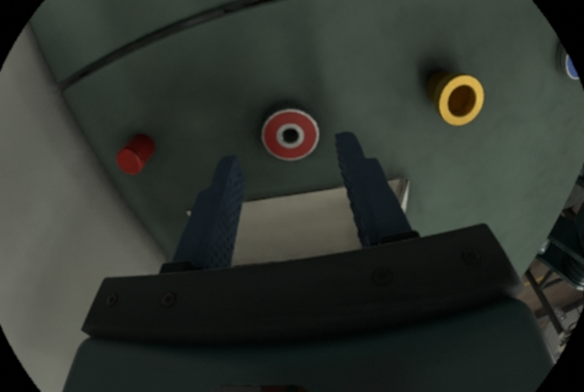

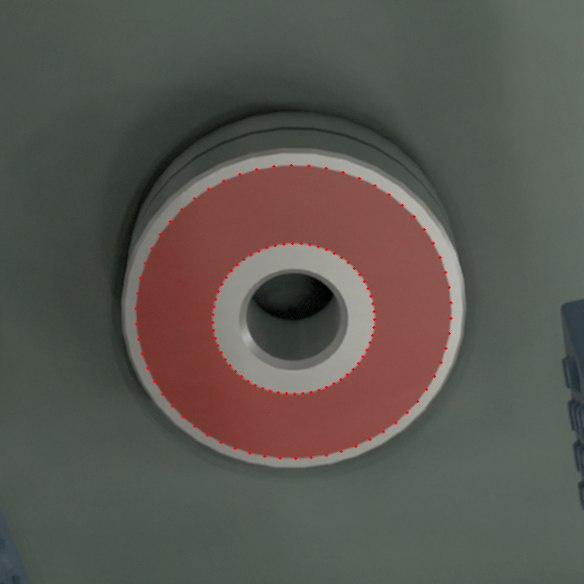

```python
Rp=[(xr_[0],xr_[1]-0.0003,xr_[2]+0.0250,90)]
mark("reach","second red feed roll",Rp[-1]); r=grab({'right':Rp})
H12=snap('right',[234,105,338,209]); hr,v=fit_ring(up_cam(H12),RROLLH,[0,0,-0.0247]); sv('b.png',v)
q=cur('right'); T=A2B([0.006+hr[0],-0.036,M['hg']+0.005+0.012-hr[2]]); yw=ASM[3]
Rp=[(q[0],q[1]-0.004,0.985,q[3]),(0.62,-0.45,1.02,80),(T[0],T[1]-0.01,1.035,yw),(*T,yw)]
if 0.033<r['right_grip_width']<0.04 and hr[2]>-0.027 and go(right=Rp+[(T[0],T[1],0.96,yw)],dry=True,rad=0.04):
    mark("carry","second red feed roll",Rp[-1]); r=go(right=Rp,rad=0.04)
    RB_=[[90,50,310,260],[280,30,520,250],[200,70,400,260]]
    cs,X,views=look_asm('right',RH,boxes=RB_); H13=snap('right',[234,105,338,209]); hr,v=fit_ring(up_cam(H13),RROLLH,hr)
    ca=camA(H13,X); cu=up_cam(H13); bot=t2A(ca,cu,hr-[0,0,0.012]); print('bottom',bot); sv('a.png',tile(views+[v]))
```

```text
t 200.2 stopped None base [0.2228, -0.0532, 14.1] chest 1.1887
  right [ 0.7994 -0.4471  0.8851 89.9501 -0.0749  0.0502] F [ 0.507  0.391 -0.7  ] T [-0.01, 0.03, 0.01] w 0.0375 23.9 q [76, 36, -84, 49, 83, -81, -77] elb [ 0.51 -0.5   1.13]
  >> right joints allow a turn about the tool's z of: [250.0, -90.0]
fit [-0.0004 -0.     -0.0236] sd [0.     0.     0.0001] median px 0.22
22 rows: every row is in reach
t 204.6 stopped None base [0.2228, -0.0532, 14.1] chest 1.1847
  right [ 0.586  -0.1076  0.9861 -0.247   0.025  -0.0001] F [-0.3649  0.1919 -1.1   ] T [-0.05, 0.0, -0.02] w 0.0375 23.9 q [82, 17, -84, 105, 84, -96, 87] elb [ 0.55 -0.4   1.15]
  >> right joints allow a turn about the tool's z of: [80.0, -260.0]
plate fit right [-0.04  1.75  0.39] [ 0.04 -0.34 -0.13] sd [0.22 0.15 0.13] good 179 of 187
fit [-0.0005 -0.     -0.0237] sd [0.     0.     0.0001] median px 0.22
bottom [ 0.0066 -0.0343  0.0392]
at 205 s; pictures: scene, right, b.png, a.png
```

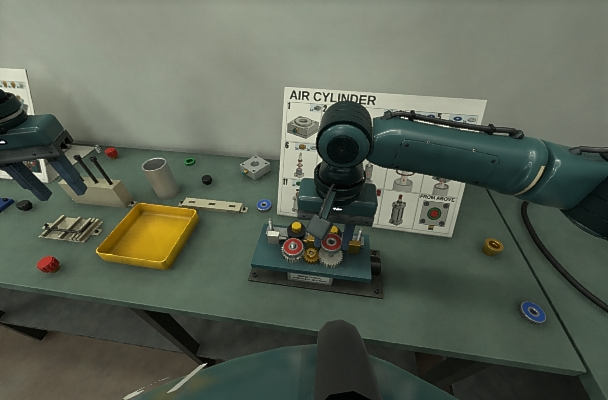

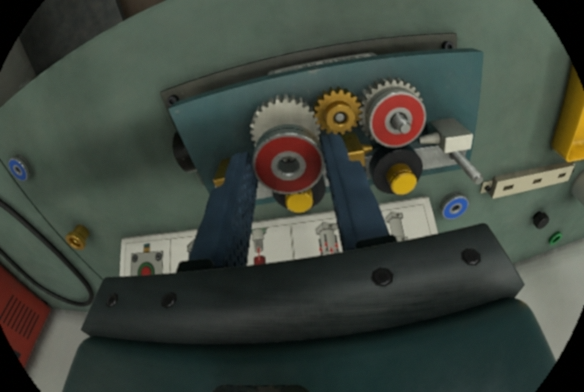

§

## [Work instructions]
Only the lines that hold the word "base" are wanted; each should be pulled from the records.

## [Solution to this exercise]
t 200.2 stopped None base [0.2228, -0.0532, 14.1] chest 1.1887
t 204.6 stopped None base [0.2228, -0.0532, 14.1] chest 1.1847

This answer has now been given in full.